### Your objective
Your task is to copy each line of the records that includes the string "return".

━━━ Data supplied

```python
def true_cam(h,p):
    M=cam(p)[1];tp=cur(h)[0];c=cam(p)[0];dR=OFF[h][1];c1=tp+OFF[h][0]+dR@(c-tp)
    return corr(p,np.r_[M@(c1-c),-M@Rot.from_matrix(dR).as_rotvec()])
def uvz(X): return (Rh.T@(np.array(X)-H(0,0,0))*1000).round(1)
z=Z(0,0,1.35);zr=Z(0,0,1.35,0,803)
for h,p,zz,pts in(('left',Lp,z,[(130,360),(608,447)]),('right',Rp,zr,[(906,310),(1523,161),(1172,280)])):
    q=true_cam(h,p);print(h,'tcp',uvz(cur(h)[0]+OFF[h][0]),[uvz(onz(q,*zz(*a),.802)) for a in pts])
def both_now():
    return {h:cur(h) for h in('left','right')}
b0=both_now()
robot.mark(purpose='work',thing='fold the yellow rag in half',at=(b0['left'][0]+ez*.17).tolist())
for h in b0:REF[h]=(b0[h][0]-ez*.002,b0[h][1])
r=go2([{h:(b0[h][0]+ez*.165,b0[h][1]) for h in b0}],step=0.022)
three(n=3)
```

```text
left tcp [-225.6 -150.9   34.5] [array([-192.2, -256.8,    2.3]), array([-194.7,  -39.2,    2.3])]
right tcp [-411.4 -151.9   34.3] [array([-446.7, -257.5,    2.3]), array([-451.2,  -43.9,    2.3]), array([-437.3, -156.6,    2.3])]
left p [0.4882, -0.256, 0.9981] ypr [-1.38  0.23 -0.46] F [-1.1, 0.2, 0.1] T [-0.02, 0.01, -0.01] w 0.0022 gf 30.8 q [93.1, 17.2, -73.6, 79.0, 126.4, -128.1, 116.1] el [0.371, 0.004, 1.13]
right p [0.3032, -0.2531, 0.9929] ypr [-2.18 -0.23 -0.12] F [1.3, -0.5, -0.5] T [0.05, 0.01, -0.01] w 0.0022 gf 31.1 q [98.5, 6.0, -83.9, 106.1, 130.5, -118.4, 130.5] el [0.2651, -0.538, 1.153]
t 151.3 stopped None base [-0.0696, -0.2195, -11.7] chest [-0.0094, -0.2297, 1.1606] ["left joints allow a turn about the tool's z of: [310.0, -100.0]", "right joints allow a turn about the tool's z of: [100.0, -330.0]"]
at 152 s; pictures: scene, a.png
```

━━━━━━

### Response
    return corr(p,np.r_[M@(c1-c),-M@Rot.from_matrix(dR).as_rotvec()])
def uvz(X): return (Rh.T@(np.array(X)-H(0,0,0))*1000).round(1)
    return {h:cur(h) for h in('left','right')}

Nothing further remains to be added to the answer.